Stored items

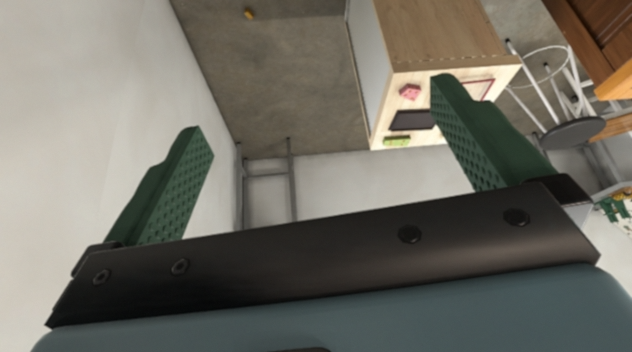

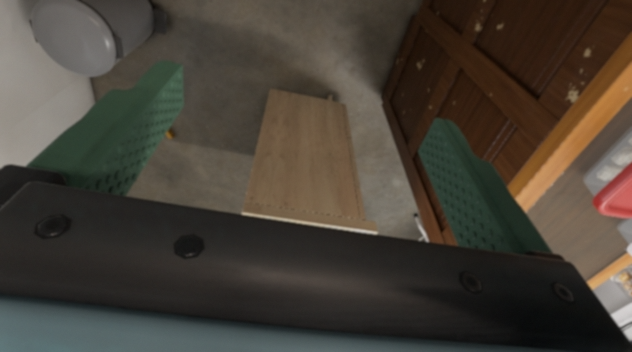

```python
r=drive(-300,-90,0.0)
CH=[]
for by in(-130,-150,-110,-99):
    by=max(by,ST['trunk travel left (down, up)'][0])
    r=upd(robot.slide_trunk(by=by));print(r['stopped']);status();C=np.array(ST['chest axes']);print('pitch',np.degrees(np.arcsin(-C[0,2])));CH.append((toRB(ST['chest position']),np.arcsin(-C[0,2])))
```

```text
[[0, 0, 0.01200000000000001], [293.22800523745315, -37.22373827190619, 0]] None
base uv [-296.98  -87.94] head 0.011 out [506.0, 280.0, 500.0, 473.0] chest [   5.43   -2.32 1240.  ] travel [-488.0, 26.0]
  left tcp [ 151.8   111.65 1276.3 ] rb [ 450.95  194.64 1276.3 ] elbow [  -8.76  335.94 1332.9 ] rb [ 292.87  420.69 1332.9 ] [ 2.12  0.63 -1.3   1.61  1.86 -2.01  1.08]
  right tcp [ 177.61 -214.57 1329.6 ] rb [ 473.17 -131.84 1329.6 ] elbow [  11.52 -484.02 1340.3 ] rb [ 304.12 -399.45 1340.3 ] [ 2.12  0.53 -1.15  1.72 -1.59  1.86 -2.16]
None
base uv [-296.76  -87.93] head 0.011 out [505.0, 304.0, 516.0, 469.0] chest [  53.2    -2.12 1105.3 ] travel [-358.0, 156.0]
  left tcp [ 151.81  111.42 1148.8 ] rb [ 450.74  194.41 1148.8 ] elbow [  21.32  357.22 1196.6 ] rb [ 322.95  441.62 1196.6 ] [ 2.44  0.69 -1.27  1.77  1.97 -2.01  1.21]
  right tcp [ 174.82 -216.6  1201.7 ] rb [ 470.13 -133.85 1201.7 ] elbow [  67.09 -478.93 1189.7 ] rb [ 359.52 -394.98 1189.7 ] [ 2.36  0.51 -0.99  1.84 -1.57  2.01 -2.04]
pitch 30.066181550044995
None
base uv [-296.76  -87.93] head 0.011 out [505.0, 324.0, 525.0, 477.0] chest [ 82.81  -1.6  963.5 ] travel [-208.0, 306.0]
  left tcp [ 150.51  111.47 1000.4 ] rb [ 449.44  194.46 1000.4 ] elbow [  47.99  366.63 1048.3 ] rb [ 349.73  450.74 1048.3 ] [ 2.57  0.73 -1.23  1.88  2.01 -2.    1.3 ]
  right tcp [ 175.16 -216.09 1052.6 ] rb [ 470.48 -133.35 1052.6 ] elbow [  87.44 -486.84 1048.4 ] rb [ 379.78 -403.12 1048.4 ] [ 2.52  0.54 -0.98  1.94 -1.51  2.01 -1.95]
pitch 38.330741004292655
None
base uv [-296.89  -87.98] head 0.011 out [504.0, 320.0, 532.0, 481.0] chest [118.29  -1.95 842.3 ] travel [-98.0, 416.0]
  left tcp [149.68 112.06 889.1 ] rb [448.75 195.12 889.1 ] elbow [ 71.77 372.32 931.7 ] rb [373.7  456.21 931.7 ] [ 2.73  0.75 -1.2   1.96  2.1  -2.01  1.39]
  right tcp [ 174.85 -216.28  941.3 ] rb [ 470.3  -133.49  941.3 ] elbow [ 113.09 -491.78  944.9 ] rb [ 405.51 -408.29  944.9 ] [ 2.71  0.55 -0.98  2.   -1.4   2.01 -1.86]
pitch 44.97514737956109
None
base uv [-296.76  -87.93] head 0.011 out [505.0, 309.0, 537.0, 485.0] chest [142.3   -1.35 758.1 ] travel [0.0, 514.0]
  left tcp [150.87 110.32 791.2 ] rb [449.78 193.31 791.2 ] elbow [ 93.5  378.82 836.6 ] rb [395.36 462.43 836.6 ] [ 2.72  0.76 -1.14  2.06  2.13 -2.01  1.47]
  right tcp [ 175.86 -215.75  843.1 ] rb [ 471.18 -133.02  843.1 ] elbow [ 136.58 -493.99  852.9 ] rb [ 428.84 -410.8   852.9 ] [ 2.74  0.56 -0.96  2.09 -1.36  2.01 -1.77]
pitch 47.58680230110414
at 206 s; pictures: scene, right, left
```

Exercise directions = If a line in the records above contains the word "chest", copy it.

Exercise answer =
    r=upd(robot.slide_trunk(by=by));print(r['stopped']);status();C=np.array(ST['chest axes']);print('pitch',np.degrees(np.arcsin(-C[0,2])));CH.append((toRB(ST['chest position']),np.arcsin(-C[0,2])))
base uv [-296.98  -87.94] head 0.011 out [506.0, 280.0, 500.0, 473.0] chest [   5.43   -2.32 1240.  ] travel [-488.0, 26.0]
base uv [-296.76  -87.93] head 0.011 out [505.0, 304.0, 516.0, 469.0] chest [  53.2    -2.12 1105.3 ] travel [-358.0, 156.0]
base uv [-296.76  -87.93] head 0.011 out [505.0, 324.0, 525.0, 477.0] chest [ 82.81  -1.6  963.5 ] travel [-208.0, 306.0]
base uv [-296.89  -87.98] head 0.011 out [504.0, 320.0, 532.0, 481.0] chest [118.29  -1.95 842.3 ] travel [-98.0, 416.0]
base uv [-296.76  -87.93] head 0.011 out [505.0, 309.0, 537.0, 485.0] chest [142.3   -1.35 758.1 ] travel [0.0, 514.0]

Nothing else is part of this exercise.